Lars wrote:
>
> Hi!
>
> First of all, I read most of the posts which could fix the
> problem, but no one works. Or I can't follow them...

>
> My Problem:
> I want to use same domain-names for local mail transfer AND
> external Mail transfer.
> I want to configure SME to fetch mail from
> pop3.local-domain.com AND send internal mails from user
> fred@local-domain.com to andi@local-domain.com without
> accessing the internet.
I don't think this is possible without a lot of custom work. It sounds like you want your SME to handle some of the @domain.com accounts, and want the rest of the @domain.com accounts passed off to the ISP's server.
By default, SME is either set up to be the mail server, or to let another server handle all the mail stuff. You'd need to customize stuff to send @domain.com messages that aren't for certain addresses on to the ISP server instead of saying that those accounts don't exist on the server.
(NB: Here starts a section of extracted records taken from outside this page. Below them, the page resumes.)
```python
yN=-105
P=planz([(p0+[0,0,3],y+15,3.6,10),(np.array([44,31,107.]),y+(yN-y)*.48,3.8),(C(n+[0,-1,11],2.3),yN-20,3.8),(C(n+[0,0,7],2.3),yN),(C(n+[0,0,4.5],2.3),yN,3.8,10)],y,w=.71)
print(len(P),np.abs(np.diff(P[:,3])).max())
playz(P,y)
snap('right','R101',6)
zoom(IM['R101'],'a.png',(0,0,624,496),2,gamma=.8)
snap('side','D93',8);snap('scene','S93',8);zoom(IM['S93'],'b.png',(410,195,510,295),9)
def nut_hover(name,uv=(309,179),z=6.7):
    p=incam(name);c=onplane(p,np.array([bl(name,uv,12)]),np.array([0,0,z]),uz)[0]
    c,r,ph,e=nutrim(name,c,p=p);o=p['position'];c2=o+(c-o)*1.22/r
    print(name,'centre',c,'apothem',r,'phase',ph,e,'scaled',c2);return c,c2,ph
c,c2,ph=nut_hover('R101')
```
> With a great piece of software I can access to any mailboxes
> and forward the messages to the right users. This is a
> solution.
>
> But if you do a reply an a message you have to decide, if
> local or external deliverey is needed. And in some cases you
> have to chance your reply-mailaddress... I know, it's more
> flexible, but not very comfortable.
>
> A known workaround: Sending ALL messages over internet...
> (Please NO!

Another workaround: Is there any reason you HAVE to use the ISP's mailboxes? If you can set up the SME to act as the domain's MX, everything should work just fine. Any internet mail coming in for user@domain.com will come to your server, and go to the right account. Sending an email from user1@domain.com to user2@domain.com will stay on the SME, while external mail gets sent out to the internet for delivery.
> At the moment SME ist not able to access to a domain that ist
> virtually installed... SME think they are hostet on the local
> PC, so its no need to access them... But I must!!!!!!!!! I
> have to connect to the mailbox. e.g. pop3.local-domain.com.
> (It doesn't work even the host exists or not...)
I'm not sure what you're trying to say here. If you set up a Hostnames entry for pop3.domain.com pointing to the external IP, it should work. If not, something's broken.
> Has anyone suggestions, how it could work? Perhaps templates
> are the solution?
Templates have nothing to do with making something work. It's just a way of dividing the regular Linux configuration files into easily editable (and easily fixable) chunks, and processing those chunks into the final configuration file.